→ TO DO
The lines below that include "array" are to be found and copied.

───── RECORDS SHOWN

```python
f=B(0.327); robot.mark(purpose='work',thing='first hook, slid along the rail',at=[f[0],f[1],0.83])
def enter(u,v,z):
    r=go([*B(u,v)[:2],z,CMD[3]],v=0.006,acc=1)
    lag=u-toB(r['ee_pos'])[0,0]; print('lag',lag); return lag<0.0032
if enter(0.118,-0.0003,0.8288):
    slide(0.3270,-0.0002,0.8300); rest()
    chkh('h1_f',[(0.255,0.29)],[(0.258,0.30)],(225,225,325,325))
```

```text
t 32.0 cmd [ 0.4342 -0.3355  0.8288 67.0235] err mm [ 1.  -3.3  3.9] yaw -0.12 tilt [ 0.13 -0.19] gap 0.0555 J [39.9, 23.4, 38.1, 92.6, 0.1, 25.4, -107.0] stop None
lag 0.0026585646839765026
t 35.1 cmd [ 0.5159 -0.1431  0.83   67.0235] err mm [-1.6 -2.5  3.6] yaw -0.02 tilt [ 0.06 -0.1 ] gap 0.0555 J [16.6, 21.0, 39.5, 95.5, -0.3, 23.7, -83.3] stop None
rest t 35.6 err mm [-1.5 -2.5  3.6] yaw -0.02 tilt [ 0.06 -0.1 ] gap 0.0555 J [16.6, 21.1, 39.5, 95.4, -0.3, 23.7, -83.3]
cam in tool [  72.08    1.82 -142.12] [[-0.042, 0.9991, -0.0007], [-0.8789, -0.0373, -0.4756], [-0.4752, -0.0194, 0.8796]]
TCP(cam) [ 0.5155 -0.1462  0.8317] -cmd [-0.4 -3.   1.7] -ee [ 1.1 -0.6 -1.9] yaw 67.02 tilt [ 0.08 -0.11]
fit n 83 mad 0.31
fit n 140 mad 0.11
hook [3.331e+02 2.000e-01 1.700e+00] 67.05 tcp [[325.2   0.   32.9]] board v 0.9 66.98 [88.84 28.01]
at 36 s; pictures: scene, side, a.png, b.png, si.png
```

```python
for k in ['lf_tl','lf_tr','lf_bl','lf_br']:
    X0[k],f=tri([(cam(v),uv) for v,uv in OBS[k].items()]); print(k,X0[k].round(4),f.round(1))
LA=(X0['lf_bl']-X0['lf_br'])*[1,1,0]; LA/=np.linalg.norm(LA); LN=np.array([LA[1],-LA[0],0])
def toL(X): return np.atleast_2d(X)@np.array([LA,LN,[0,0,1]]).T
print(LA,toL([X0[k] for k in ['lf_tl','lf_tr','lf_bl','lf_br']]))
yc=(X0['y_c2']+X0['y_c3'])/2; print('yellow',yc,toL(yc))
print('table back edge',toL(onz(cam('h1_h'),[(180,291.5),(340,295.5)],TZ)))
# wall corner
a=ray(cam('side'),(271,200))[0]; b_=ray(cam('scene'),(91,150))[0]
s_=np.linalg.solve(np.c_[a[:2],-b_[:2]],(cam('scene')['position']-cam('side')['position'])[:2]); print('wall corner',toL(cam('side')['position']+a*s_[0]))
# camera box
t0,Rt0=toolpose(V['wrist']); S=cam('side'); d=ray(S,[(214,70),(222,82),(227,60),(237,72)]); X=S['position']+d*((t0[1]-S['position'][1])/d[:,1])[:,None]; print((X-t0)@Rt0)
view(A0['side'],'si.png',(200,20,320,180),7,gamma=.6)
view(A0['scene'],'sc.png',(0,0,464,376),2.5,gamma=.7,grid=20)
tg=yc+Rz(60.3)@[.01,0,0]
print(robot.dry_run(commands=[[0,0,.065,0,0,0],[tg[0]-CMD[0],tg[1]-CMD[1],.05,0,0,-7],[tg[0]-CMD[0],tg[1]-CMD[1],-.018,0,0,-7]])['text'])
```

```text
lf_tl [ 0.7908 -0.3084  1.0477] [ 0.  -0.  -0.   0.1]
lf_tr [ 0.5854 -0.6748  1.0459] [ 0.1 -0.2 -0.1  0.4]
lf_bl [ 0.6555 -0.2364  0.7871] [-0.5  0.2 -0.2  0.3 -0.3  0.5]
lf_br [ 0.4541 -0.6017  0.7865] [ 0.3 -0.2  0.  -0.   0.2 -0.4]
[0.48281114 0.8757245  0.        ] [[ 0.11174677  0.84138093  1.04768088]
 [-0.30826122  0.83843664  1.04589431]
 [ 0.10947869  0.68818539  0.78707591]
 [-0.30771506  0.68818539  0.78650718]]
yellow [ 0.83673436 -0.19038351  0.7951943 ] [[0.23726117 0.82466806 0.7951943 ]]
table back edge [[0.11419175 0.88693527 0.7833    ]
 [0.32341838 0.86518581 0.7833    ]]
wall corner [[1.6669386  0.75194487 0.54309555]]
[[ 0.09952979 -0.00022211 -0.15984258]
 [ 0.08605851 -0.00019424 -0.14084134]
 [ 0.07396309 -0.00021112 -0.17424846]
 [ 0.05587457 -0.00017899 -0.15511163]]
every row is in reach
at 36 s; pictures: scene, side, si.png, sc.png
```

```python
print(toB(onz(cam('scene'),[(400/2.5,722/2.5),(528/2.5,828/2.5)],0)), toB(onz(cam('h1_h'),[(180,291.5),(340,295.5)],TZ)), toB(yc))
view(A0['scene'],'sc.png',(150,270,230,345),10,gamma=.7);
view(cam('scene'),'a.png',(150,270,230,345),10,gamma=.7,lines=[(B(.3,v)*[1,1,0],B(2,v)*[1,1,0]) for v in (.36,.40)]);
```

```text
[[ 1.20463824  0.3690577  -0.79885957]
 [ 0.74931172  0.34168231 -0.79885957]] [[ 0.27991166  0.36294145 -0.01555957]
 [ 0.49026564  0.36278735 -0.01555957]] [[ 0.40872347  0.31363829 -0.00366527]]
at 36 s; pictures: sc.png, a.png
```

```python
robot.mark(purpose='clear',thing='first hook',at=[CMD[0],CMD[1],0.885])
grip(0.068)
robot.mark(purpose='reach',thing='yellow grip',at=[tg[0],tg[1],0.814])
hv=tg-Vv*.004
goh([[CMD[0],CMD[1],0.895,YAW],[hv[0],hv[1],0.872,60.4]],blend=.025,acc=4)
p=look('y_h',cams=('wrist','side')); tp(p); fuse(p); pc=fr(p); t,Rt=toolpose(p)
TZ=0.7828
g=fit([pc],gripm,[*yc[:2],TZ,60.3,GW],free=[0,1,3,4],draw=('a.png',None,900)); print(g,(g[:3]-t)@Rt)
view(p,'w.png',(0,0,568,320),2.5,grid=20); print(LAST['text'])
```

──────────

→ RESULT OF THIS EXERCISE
LA=(X0['lf_bl']-X0['lf_br'])*[1,1,0]; LA/=np.linalg.norm(LA); LN=np.array([LA[1],-LA[0],0])
def toL(X): return np.atleast_2d(X)@np.array([LA,LN,[0,0,1]]).T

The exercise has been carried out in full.